V. N. Antipov received honorary degrees from institutions of higher learning including doctor of technical science, Member IEEE, leading scientist associate of laboratory power and ecology of Institute of Silicate Chemistry RAS. His special fields of interest include electrical machines and drives, renewable energy.

Irina Yu. Kruchinina was born in Bryansk in the Soviet Union, on June 15, 1961. She graduated from Leningrad Polytechnic Institute.

I. Yu. Kruchinina received honorary degrees from institutions of higher learning including candidate of science, Member, IEEE, deputy director of Institute of Silicate Chemistry RAS.

Her special fields of interest include electrical machines, renewable energy, new construction materials.

Yuvenaliy Ph. Khozikov was born in Cheboksary in the Soviet Union, on October 26, 1943. He graduated from Leningrad Polytechnic Institute.

His employment experience includes Institute electromechanics ASSU, Institute of electric machine industry, Division of Electric and Power engineering problems RAS, Electrophysics and Power engineering Institute RAS, Institute of Silicate Chemistry RAS.

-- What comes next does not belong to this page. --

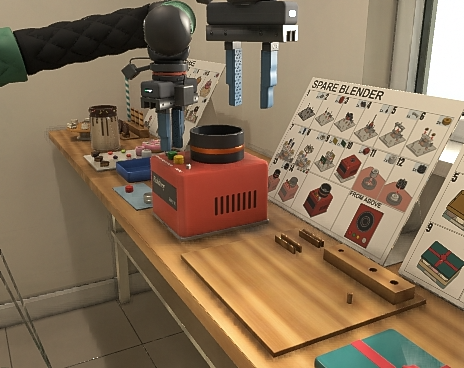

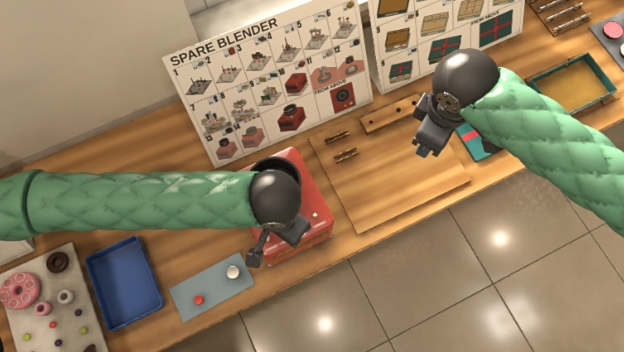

Yu. Ph. Khozikov is a senior staff scientist associate of laboratory power and ecology of Institute of Silicate Chemistry RAS.

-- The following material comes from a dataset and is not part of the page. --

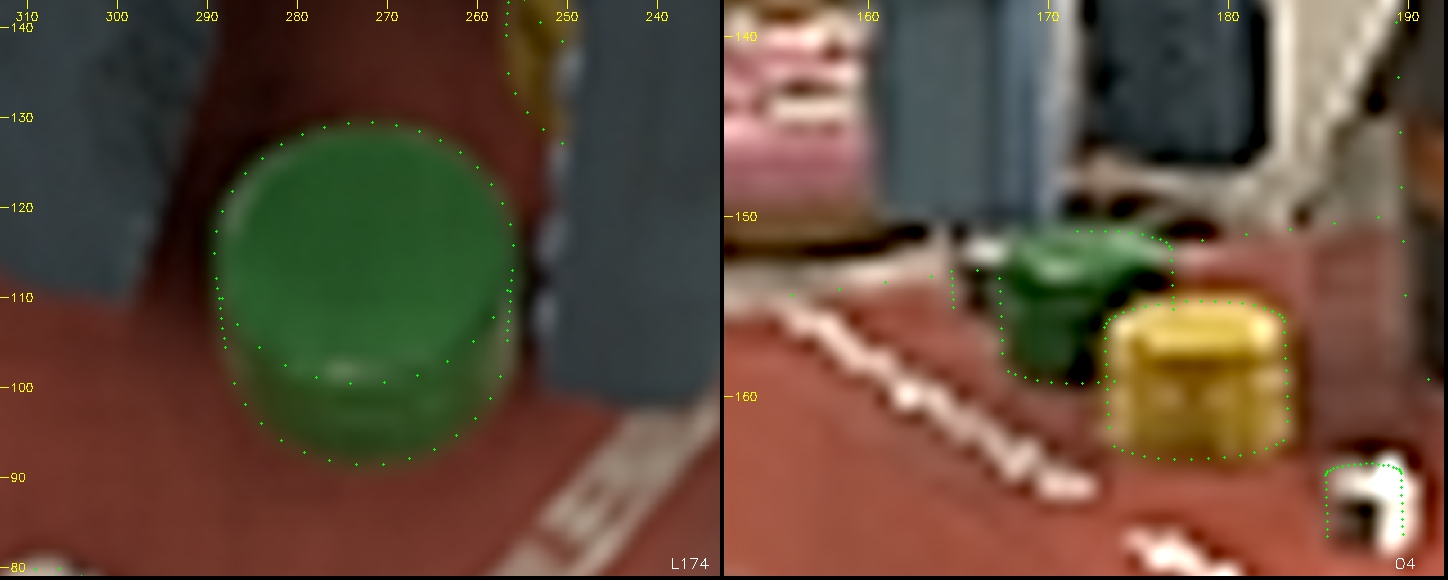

His special fields of interest include electromechanics, mathematical modeling of electromagnetic, thermal and mechanical problems.

Lubov Yu. Shtainle was born in Leningrad in the Soviet Union on March 25, 1976. She graduated from Leningrad Polytechnic Institute.

Her employment experience includes Institute of electric machine industry, Division of Electric and Power engineering problems RAS, Electrophysics and Power engineering Institute RAS, Institute of Silicate Chemistry RAS.

Her special fields of interest include synchronous machines.

Anna A. Ponomareva was born in Shevchenko (Aktau) in Kazakhstan on October 23, 1985. She graduated from St. Petersburg Polytechnic University.

Her employment experience included Institute of Silicate Chemistry RAS. Her special fields of interest include synchronous machines.